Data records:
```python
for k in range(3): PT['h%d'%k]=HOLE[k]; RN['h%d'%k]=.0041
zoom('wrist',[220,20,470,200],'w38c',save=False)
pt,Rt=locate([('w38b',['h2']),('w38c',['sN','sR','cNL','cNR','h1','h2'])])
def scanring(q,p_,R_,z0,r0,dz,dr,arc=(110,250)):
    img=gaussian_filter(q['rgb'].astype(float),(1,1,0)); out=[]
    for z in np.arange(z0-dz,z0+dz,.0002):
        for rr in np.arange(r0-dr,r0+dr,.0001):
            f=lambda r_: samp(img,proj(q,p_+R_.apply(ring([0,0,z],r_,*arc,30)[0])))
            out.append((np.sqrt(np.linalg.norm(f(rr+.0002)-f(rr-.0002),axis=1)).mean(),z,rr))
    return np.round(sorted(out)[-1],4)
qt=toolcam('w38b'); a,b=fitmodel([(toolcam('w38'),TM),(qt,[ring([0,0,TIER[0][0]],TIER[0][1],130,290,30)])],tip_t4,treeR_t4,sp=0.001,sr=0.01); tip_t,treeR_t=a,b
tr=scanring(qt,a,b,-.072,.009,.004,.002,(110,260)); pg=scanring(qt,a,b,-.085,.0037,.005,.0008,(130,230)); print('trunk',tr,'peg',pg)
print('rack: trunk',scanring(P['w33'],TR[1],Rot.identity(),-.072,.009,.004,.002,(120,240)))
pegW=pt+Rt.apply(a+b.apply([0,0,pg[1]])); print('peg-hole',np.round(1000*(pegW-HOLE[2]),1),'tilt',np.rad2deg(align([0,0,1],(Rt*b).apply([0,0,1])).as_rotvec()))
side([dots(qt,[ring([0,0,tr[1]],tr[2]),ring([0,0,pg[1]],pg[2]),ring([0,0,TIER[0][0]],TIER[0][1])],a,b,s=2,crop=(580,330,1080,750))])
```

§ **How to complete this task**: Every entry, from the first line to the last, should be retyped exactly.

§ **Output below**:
```python
for k in range(3): PT['h%d'%k]=HOLE[k]; RN['h%d'%k]=.0041
zoom('wrist',[220,20,470,200],'w38c',save=False)
pt,Rt=locate([('w38b',['h2']),('w38c',['sN','sR','cNL','cNR','h1','h2'])])
def scanring(q,p_,R_,z0,r0,dz,dr,arc=(110,250)):
    img=gaussian_filter(q['rgb'].astype(float),(1,1,0)); out=[]
    for z in np.arange(z0-dz,z0+dz,.0002):
        for rr in np.arange(r0-dr,r0+dr,.0001):
            f=lambda r_: samp(img,proj(q,p_+R_.apply(ring([0,0,z],r_,*arc,30)[0])))
            out.append((np.sqrt(np.linalg.norm(f(rr+.0002)-f(rr-.0002),axis=1)).mean(),z,rr))
    return np.round(sorted(out)[-1],4)
qt=toolcam('w38b'); a,b=fitmodel([(toolcam('w38'),TM),(qt,[ring([0,0,TIER[0][0]],TIER[0][1],130,290,30)])],tip_t4,treeR_t4,sp=0.001,sr=0.01); tip_t,treeR_t=a,b
tr=scanring(qt,a,b,-.072,.009,.004,.002,(110,260)); pg=scanring(qt,a,b,-.085,.0037,.005,.0008,(130,230)); print('trunk',tr,'peg',pg)
print('rack: trunk',scanring(P['w33'],TR[1],Rot.identity(),-.072,.009,.004,.002,(120,240)))
pegW=pt+Rt.apply(a+b.apply([0,0,pg[1]])); print('peg-hole',np.round(1000*(pegW-HOLE[2]),1),'tilt',np.rad2deg(align([0,0,1],(Rt*b).apply([0,0,1])).as_rotvec()))
side([dots(qt,[ring([0,0,tr[1]],tr[2]),ring([0,0,pg[1]],pg[2]),ring([0,0,TIER[0][0]],TIER[0][1])],a,b,s=2,crop=(580,330,1080,750))])
```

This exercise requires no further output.